The first space is your space $X$: two spheres glued along their equators, which we are drawing with one sitting inside the other. The second space is a sphere glued to a cylinder along one of its equators. The third one is a cylinder with two middle caps and the last one is a wedge sum of three spheres. It is clear that the last space has the homology groups you described.
For the second half, let us write down the relevant bits of the long exact sequence. One of them is
$0\to H_1(X,A)\to H_0(A)\to H_0(X)\to 0,$
since you know that $H_1(X)=0$ and $H_0(X,A)=0$. Now $H_0(A)\simeq H_0(X) \simeq \Bbb{Z}$, and the map between them is surjective and thus an isomorphism, so $H_1(X,A)=0$.
The other bit is
$0 \to H_3(X,A)\to H_2(A)\to H_2(X)\to H_2(X,A)\to 0$
since you know $H_3(X)\simeq H_1(A)=0$, and you also know that $H_2(A)\simeq \Bbb{Z}$ and $H_2(X)\simeq \Bbb{Z}^3$. One may describe the map $H_2(A)\to H_2(X)$ explicitly, since it is the one induced by the inclusion. The map $\sigma$ which radially expands a standard $2$-simplex to a $2$-sphere is a generator for $H_2(A)$. Similarly, if we suppose $A$ sits inside $X$ as in the drawing above, we may pick generators $x_1,x_2,x_3$ of $H_2(X)$ as in the following picture:

In this way, identifying $H_2(X)\simeq \Bbb{Z}^3$ by the map $x_i \mapsto e_i$ and $H_2(A)\simeq \Bbb{Z}$ by $\sigma\mapsto 1$, we see that the map $H_2(A)\to H_2(X)$ induces the map $\Bbb{Z}\to \Bbb{Z}^3$ given by $1\mapsto (0,1,0)$. Since this map is injective, $H_3(X,A)=0$, and moreover $H_1(X,A)\simeq \Bbb{Z}^3/\langle (0,1,0)\rangle\simeq \Bbb{Z}^2$.
Your argument using that $H_n(X,A)\simeq \tilde{H}_n(X/A)$ (notice it is the reduced homology groups) is correct as well, and you may check that the homology groups computed above agree with this.
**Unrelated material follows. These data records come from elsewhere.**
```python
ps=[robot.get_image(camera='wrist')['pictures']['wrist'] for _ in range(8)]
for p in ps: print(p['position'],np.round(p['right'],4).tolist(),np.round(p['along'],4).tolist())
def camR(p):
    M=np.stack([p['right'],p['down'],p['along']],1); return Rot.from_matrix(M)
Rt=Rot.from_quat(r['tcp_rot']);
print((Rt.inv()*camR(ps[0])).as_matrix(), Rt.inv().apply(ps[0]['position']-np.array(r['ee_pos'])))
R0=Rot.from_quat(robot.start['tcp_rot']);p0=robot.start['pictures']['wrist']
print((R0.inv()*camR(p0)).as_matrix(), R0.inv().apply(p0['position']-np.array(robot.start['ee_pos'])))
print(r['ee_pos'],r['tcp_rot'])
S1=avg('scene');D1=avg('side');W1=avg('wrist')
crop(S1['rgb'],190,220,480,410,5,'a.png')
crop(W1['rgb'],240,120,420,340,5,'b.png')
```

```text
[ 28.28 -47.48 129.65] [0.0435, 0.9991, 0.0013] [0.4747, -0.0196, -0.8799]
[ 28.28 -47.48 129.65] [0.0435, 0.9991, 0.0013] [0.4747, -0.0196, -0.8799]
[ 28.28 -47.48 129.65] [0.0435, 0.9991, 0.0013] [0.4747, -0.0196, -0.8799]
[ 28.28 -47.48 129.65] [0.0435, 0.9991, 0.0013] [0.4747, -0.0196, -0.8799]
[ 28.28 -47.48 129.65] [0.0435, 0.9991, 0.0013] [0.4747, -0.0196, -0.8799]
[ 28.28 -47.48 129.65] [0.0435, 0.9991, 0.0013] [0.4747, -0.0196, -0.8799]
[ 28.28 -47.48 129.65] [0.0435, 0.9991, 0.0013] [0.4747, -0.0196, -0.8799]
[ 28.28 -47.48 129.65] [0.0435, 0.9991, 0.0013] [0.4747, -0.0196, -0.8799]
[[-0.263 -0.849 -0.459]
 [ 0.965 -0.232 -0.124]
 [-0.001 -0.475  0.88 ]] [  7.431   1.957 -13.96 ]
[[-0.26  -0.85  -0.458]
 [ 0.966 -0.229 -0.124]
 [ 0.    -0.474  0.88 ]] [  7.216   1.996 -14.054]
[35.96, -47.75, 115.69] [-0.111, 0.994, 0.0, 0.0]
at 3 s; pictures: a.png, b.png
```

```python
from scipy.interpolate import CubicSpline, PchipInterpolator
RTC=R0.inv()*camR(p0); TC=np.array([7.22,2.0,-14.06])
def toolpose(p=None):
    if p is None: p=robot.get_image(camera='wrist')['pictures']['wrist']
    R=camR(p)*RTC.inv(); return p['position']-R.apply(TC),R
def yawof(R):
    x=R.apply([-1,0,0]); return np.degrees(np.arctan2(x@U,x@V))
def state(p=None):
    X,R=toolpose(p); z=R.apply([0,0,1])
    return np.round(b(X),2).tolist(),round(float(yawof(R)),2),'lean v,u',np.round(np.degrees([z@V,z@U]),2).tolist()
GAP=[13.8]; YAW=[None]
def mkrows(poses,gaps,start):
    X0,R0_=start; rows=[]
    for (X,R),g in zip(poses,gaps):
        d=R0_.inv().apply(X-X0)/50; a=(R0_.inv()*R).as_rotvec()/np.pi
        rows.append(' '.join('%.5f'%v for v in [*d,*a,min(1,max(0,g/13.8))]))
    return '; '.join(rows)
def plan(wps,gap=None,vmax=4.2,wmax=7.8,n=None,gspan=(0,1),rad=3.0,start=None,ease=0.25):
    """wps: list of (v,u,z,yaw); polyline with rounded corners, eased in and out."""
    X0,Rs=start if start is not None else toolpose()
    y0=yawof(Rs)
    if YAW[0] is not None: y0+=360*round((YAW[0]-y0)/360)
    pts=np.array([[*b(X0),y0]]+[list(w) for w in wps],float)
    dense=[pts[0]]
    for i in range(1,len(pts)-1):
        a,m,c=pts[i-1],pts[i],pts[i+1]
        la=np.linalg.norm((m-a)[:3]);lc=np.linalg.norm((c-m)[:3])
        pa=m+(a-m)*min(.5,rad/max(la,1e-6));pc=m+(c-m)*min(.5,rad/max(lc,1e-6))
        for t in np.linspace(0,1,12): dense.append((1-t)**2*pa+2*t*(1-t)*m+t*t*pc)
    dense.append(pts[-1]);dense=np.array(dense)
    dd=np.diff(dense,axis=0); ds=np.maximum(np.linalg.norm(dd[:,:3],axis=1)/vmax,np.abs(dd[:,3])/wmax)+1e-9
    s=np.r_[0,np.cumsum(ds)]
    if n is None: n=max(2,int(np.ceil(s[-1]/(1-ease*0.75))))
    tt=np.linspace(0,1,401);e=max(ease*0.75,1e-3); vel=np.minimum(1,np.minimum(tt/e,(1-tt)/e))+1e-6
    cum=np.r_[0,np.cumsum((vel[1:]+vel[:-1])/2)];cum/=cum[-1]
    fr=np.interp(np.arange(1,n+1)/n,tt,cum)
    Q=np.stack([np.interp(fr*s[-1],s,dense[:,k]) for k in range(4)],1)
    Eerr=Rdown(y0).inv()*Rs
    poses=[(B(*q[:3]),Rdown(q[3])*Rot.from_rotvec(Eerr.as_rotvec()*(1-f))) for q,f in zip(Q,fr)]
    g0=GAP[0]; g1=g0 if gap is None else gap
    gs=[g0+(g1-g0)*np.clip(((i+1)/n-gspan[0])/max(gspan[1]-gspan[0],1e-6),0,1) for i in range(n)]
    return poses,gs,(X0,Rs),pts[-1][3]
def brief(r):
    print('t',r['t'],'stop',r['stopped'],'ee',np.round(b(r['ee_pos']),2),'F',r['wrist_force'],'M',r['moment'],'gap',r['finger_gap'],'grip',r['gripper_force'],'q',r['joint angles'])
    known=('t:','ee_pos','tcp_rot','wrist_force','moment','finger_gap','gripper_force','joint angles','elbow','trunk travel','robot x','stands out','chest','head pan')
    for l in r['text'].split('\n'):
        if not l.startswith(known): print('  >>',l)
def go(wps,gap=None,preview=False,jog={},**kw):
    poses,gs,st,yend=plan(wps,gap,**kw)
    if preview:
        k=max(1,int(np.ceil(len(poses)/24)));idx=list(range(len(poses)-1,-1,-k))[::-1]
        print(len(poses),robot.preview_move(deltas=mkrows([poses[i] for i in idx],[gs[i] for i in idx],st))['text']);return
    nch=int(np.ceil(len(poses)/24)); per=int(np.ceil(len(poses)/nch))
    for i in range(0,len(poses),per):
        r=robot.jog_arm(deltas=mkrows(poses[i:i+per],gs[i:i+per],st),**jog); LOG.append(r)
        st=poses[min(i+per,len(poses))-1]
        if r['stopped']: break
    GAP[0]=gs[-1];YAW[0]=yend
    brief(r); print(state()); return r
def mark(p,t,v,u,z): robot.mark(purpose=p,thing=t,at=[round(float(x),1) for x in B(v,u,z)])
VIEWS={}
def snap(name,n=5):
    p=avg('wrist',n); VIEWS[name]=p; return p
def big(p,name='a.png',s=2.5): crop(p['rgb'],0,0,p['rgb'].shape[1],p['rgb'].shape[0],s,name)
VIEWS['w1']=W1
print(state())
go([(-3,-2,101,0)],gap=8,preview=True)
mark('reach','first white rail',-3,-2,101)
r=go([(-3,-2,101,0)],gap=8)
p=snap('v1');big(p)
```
To see that $X/A$ is homeomorphic to a wedge of spheres, note that the map $X\to S^2\vee S^2$ taking the upper hemisphere of $B$ to all of one the spheres minus a single point, the lower hemisphere to the other sphere in a similar fashion and all of $A$ to the gluing point induces a continuous bijection $X/A\to S^2\vee S^2$. Since $X/A$ is compact and $S^2\vee S^2$ is Hausdorff, this is a homeomorphism.